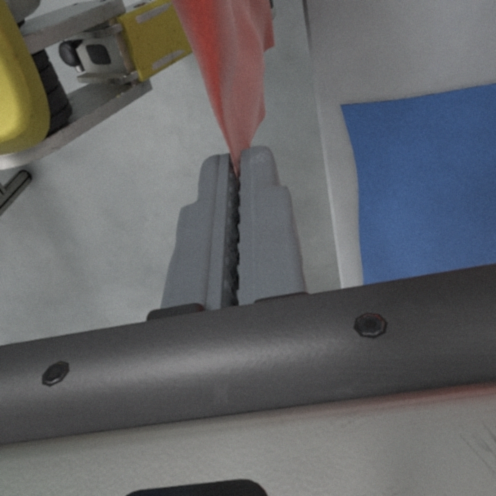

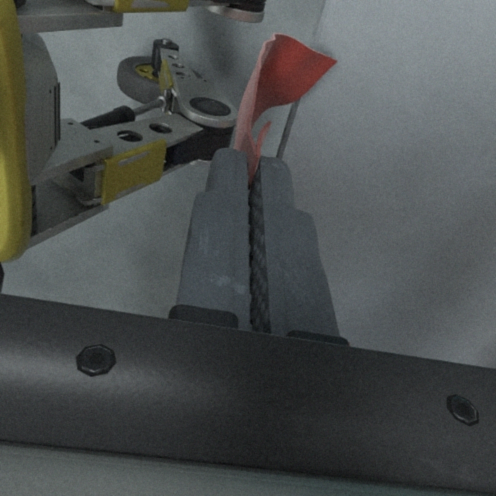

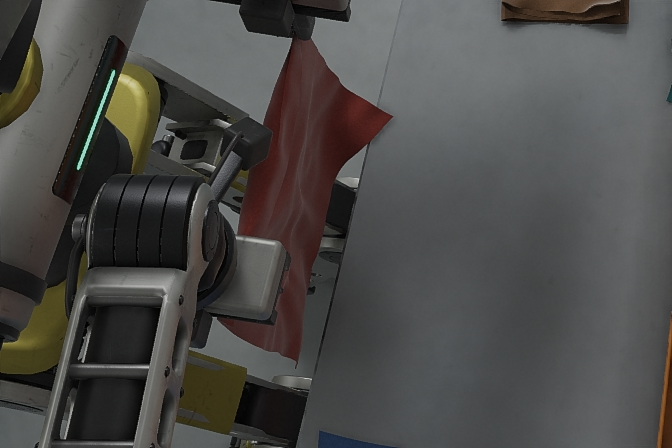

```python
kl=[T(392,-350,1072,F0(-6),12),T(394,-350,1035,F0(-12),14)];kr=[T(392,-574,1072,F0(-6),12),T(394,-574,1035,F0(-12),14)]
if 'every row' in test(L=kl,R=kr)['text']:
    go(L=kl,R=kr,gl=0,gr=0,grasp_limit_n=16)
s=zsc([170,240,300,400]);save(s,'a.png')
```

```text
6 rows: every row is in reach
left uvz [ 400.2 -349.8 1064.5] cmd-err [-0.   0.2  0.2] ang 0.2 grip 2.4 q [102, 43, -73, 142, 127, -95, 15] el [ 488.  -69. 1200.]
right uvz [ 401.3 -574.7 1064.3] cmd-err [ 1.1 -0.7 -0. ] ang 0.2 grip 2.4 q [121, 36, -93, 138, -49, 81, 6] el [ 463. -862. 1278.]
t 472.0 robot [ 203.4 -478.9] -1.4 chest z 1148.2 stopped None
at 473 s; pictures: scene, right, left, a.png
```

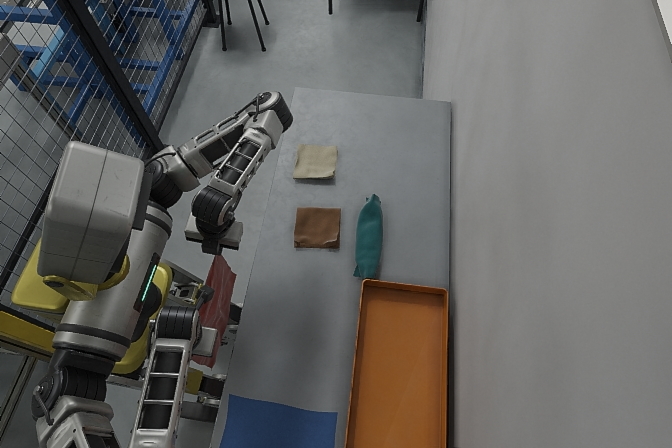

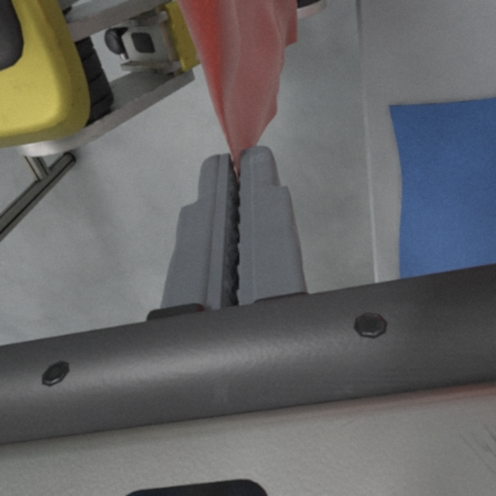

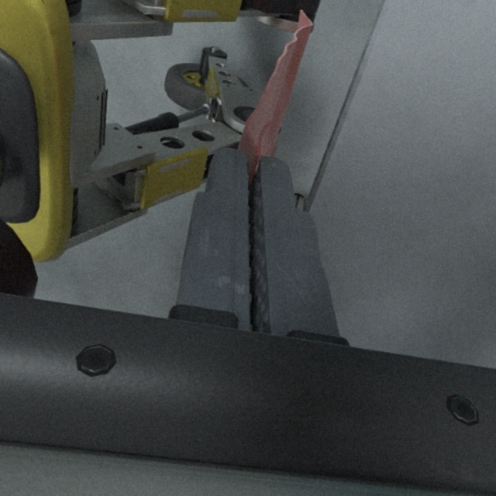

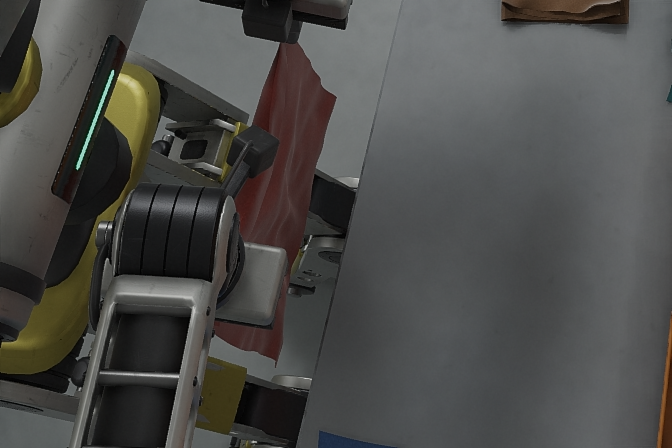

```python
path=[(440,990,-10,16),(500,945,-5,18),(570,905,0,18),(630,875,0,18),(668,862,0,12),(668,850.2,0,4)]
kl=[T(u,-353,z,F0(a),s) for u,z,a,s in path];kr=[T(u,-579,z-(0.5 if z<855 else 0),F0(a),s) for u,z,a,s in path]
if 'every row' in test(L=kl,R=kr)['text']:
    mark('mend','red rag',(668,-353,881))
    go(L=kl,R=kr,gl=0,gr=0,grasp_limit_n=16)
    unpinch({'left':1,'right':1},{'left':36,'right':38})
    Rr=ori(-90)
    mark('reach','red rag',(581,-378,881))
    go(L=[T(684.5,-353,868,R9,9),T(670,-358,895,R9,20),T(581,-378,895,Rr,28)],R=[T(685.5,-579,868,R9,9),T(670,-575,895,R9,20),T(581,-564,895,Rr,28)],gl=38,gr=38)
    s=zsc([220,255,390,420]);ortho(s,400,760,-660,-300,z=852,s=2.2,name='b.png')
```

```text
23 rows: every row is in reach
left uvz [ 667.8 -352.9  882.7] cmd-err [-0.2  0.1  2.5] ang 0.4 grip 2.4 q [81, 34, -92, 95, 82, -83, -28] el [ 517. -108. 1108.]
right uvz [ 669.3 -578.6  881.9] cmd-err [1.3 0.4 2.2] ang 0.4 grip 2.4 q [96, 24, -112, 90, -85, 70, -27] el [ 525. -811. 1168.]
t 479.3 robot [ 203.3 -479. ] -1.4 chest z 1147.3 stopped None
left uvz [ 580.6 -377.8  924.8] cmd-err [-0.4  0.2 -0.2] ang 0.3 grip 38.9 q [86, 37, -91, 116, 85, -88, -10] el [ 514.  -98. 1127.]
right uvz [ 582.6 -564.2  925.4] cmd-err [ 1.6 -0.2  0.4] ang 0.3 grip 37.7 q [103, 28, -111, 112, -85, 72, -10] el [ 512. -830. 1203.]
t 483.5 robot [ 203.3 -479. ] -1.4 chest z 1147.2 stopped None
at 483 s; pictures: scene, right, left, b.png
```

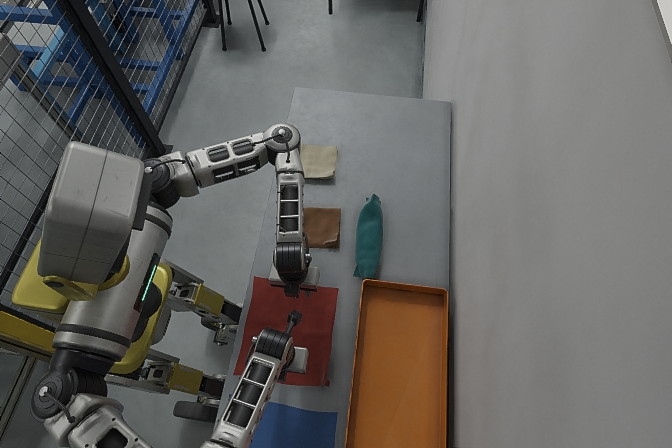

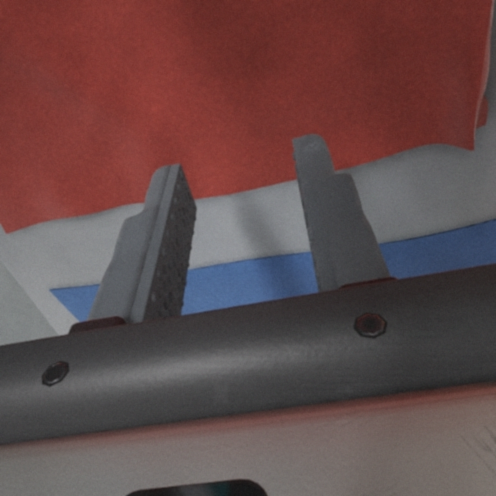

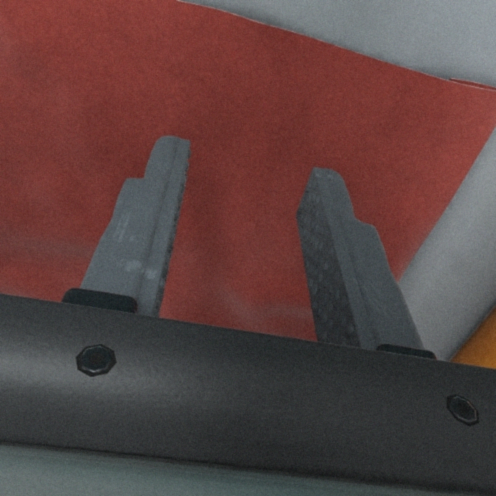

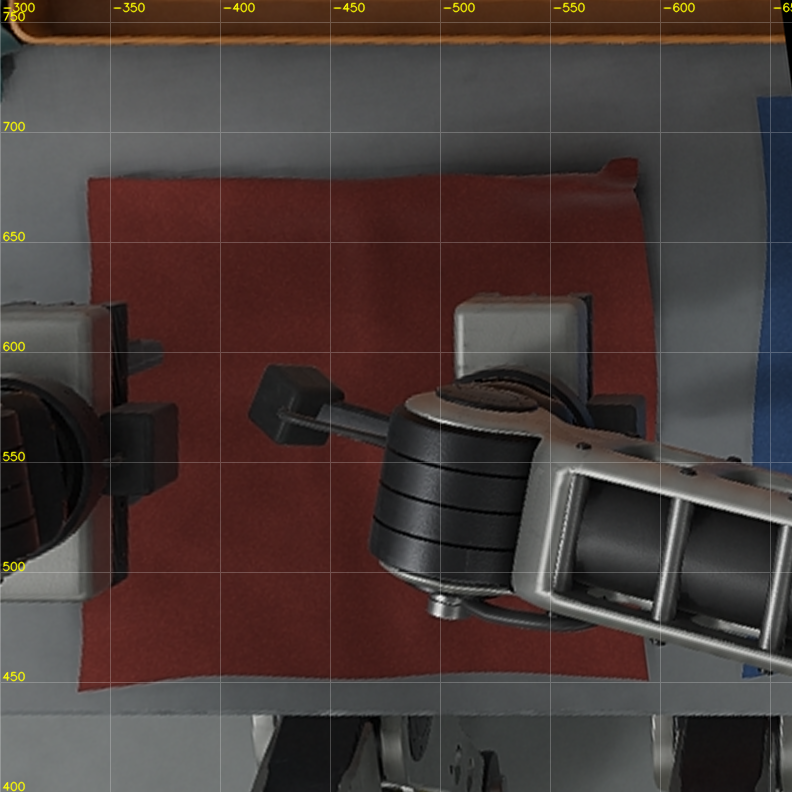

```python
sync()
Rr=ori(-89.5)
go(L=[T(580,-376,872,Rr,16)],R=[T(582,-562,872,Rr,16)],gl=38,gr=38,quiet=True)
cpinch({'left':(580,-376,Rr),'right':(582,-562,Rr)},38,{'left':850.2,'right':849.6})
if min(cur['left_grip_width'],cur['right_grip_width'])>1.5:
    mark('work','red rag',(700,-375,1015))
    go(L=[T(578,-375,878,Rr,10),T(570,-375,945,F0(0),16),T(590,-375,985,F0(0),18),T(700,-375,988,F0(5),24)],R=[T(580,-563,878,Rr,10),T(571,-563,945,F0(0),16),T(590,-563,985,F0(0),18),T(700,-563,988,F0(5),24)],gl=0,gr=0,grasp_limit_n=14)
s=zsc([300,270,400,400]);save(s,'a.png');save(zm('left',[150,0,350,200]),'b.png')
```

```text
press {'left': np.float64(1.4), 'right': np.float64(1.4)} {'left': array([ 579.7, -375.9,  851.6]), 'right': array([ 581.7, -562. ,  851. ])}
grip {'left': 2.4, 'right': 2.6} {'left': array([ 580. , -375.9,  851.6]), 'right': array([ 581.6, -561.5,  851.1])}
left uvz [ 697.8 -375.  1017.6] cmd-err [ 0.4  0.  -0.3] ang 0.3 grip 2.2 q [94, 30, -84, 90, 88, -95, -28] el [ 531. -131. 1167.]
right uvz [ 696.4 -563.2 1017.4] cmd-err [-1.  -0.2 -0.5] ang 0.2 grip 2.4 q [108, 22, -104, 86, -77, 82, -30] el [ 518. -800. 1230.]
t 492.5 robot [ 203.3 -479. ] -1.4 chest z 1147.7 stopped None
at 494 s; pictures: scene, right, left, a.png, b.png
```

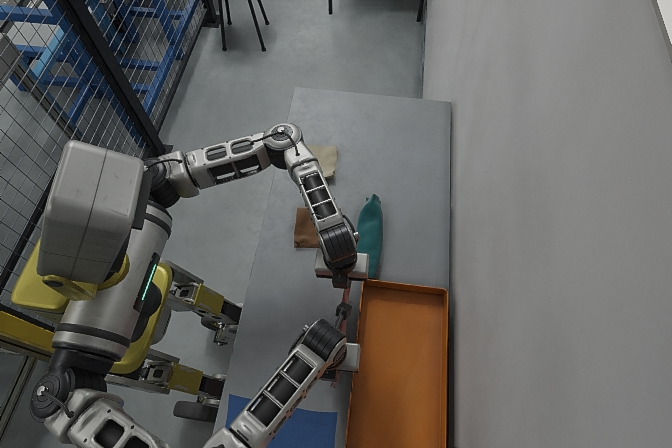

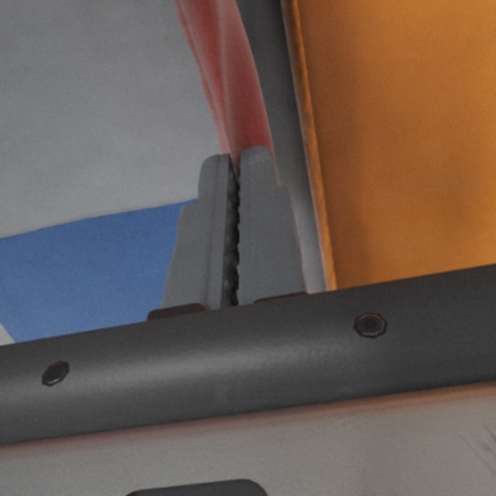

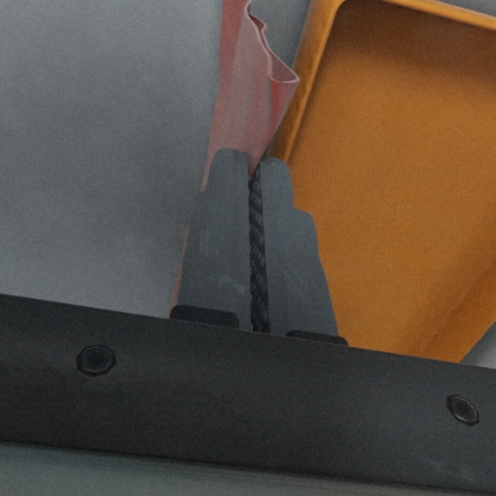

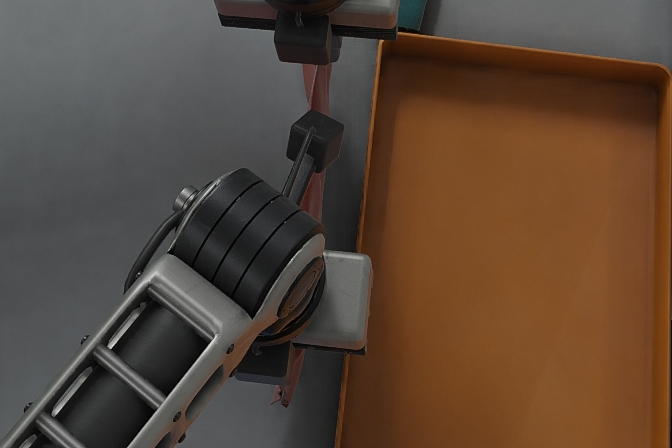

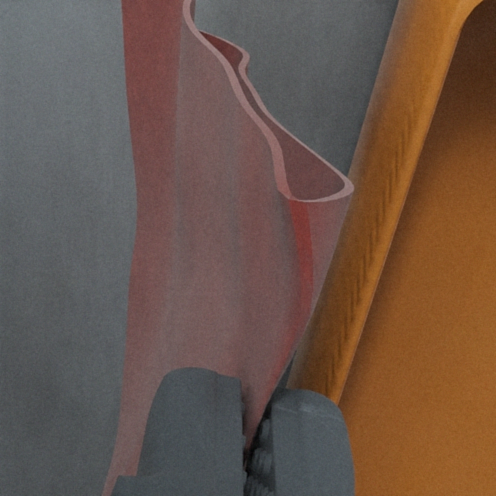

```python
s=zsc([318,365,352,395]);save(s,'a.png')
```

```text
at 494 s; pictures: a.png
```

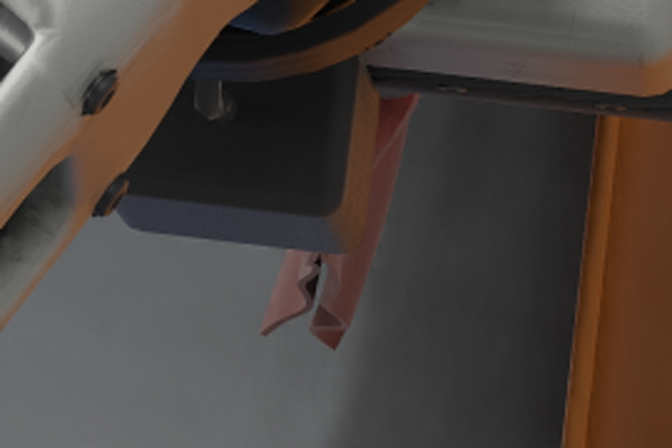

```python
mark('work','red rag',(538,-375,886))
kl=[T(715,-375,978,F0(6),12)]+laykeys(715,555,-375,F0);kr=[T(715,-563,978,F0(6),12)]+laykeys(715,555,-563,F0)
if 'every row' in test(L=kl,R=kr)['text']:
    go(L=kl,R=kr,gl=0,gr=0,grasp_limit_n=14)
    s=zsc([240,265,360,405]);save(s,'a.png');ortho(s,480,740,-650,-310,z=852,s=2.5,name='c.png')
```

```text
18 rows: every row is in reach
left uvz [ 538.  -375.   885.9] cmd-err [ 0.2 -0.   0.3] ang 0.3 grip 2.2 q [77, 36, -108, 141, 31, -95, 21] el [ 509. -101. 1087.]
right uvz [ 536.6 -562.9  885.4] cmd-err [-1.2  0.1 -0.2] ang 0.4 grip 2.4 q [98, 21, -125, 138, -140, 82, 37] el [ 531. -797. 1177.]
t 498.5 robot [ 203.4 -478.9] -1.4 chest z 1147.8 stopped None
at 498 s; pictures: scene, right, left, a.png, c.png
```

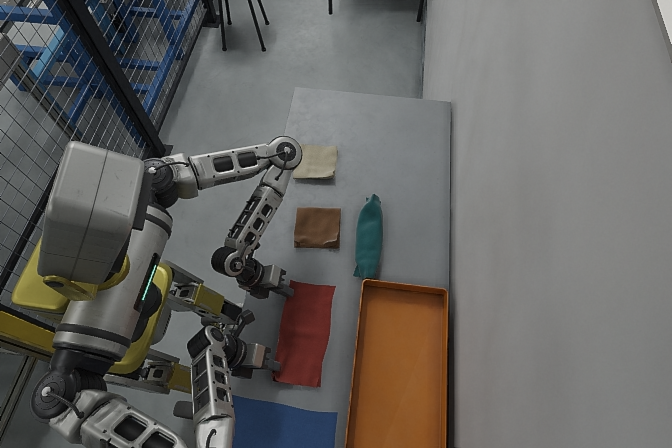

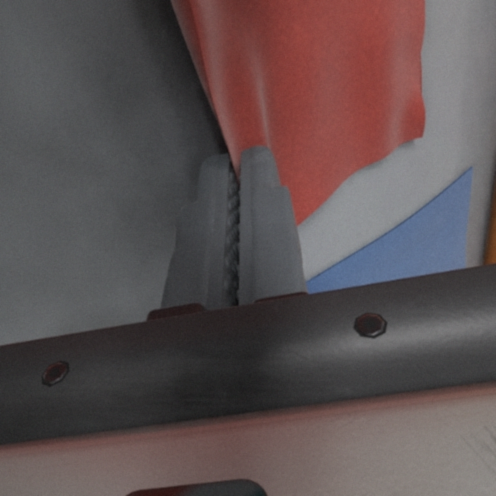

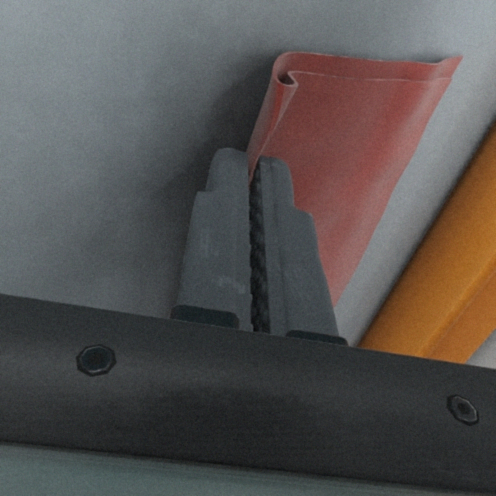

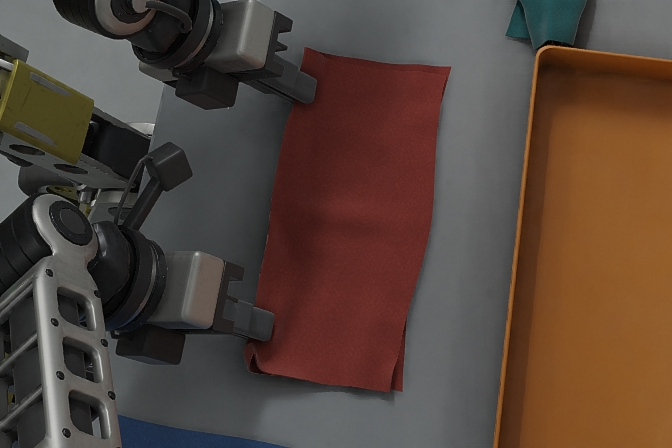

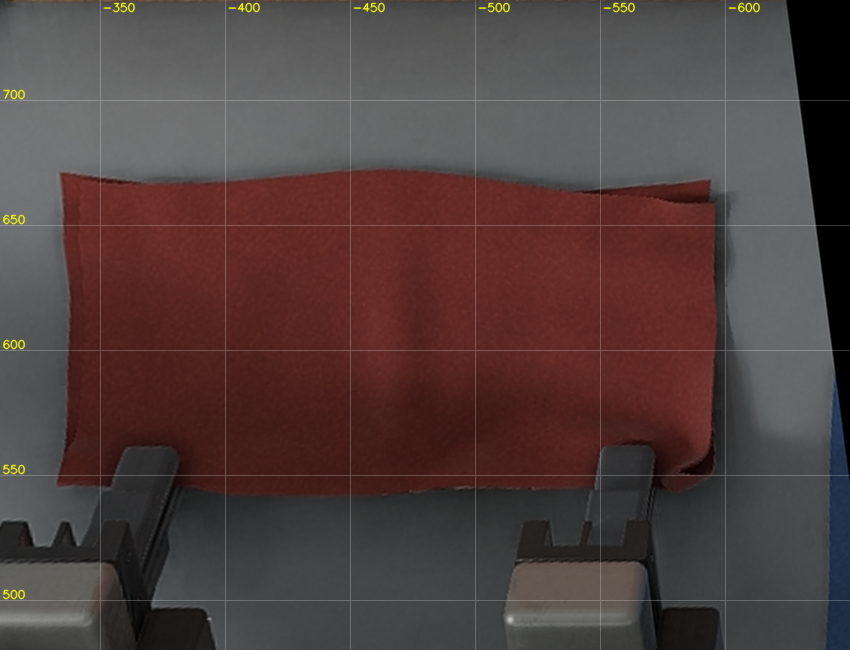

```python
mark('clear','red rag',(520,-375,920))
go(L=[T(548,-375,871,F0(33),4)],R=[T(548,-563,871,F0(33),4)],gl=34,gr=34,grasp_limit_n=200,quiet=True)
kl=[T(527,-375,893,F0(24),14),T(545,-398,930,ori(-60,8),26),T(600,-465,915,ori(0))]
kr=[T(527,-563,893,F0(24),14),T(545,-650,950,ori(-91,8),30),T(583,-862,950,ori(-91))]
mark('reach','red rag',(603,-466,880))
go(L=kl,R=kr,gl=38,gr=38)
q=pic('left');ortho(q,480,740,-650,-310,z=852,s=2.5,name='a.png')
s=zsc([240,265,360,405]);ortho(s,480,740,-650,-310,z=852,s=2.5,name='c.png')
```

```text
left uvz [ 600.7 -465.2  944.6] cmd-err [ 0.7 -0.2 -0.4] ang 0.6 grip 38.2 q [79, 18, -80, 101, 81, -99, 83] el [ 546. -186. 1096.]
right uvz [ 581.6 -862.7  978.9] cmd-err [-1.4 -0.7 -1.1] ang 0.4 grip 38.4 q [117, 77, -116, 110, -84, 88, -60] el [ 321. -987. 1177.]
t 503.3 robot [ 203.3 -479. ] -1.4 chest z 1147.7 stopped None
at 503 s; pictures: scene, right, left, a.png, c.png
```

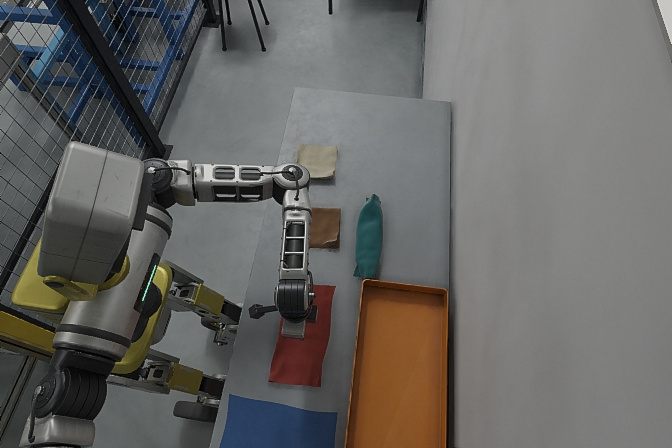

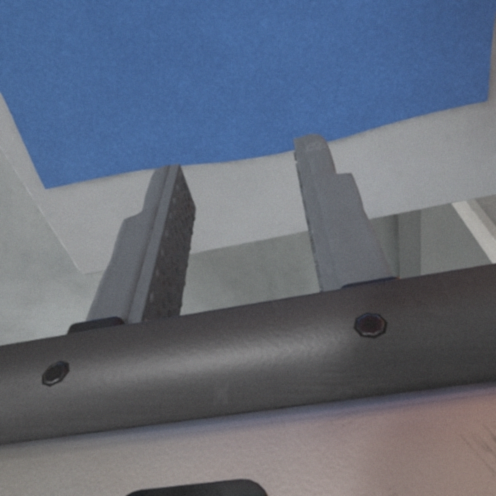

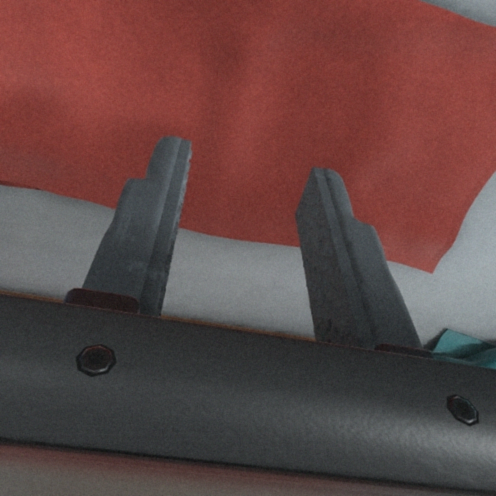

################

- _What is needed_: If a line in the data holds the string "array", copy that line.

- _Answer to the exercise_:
press {'left': np.float64(1.4), 'right': np.float64(1.4)} {'left': array([ 579.7, -375.9,  851.6]), 'right': array([ 581.7, -562. ,  851. ])}
grip {'left': 2.4, 'right': 2.6} {'left': array([ 580. , -375.9,  851.6]), 'right': array([ 581.6, -561.5,  851.1])}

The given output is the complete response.